2
votes

Why doesn't keyboard input work for a ScrollViewer when the child control has input focus?

This is the scenario. A WPF window opens. It sets the focus to a control that is embedded in a ScrollViewer.

I hit the up and down and left and right keys. The ScrollViewer doesn't seem to handle the key events, anyone know why?

This is the simplest possible example:

<Window x:Class="WpfApplication1.Window1"
    xmlns="http://schemas.microsoft.com/winfx/2006/xaml/presentation"
    xmlns:x="http://schemas.microsoft.com/winfx/2006/xaml"
    Title="Window1" Height="300" Width="300"
    FocusManager.FocusedElement="{Binding ElementName=control}"
    >
    <Grid>
        <ScrollViewer
            HorizontalScrollBarVisibility="Auto"
           >
            <ItemsControl
                x:Name="control"
                Width="1000"
                Height="1000"
                />
        </ScrollViewer>        
    </Grid>
</Window>

When you start the app that contains this window, "control" appears to have the focus as I intended.

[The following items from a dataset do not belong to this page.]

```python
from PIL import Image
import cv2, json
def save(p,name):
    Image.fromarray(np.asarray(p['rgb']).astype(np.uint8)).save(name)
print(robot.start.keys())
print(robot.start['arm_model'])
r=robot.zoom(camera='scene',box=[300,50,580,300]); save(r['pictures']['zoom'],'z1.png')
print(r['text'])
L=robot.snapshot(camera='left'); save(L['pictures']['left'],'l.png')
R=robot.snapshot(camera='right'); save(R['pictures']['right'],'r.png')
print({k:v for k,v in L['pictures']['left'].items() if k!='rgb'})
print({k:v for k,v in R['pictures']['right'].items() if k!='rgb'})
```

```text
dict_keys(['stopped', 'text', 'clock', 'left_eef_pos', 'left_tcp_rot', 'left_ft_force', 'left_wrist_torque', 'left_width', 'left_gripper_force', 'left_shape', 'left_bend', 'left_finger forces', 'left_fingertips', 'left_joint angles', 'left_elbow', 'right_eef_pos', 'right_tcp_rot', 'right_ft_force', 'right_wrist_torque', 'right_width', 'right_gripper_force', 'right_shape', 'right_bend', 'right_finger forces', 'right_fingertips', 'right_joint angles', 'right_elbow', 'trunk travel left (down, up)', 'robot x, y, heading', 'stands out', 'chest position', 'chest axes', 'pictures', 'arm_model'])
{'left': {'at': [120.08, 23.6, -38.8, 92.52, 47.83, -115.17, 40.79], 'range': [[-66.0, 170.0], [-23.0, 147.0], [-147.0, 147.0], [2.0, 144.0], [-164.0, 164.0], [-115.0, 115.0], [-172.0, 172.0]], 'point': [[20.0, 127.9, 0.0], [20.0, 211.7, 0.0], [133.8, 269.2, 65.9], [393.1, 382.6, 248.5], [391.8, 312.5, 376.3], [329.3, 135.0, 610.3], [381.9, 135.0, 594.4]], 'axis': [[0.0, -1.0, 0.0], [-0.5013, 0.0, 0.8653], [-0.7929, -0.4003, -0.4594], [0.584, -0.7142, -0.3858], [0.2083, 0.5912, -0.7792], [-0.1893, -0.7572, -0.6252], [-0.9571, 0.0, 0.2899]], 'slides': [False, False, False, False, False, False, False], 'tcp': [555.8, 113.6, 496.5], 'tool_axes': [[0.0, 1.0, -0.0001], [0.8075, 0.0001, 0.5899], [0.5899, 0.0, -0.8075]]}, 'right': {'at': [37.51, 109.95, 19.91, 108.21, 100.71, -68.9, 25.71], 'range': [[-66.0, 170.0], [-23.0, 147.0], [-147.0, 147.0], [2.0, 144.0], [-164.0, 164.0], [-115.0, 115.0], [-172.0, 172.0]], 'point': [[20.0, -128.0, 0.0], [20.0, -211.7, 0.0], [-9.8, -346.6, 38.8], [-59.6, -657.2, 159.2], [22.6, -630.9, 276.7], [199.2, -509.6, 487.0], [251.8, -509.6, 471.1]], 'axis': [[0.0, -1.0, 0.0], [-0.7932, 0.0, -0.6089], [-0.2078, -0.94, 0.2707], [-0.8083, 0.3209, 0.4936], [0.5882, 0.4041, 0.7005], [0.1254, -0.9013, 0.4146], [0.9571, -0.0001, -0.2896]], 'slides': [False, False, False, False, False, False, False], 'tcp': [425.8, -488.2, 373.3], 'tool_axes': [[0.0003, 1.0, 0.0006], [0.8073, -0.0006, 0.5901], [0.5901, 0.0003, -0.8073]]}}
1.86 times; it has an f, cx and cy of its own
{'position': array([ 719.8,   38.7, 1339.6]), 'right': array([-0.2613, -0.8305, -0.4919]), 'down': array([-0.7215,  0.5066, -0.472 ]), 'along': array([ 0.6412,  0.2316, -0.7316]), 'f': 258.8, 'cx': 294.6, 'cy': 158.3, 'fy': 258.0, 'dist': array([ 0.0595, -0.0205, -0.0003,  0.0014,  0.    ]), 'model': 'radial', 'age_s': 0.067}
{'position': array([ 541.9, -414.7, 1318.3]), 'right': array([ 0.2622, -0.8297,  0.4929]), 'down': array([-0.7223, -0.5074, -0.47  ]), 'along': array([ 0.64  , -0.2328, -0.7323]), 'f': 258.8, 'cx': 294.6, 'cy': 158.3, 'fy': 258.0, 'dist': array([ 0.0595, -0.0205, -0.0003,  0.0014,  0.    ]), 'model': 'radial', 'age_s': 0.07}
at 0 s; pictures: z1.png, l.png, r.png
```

Pressing the key seems to result in bubbling key events reaching the ScrollViewer (I checked for this using WPF Snoop). I can't work out why it doesn't respond to the input.

3

3 Answers

8
votes

The problem

A ScrollViewer ignores all KeyDown events whose OriginalSource is not the ScrollViewer. The OriginalSource on a KeyDown is set to the focused control, therefore the ScrollViewer ignores it when a child has the focus.

The solution

Catch the KeyDown event and raise a copy of it directly on the ScrollViewer so it will have the correct OriginalSource, like this:

void ScrollViewer_KeyDown(object sender, KeyEventArgs e)
{
  if(e.Handled) return;
  var temporaryEventArgs =
    new KeyEventArgs(e.KeyboardDevice, e.InputSource, e.Timestamp, e.Key)
    {
      RoutedEvent = e.RoutedEvent
    };
  // This line avoids it from resulting in a stackoverflowexception
  if (sender is ScrollViewer) return;
  ((ScrollViewer)sender).RaiseEvent(temporaryEventArgs);
  e.Handled = temporaryEventArgs.Handled;
}

the event handler can be added in XAML:

<ScrollViewer KeyDown="ScrollViewer_KeyDown" />

or in code:

scrollViewer.AddHandler(Keyboard.KeyDownEvent, ScrollViewer_KeyDown);

The latter is more applicable if the ScrollViewer is inside a template somewhere and you have code to find it.

0
votes

In order for the ScrollViewer to react to your keyboard keys - it needs to have IsFocused="True" - right now it's child has the focus.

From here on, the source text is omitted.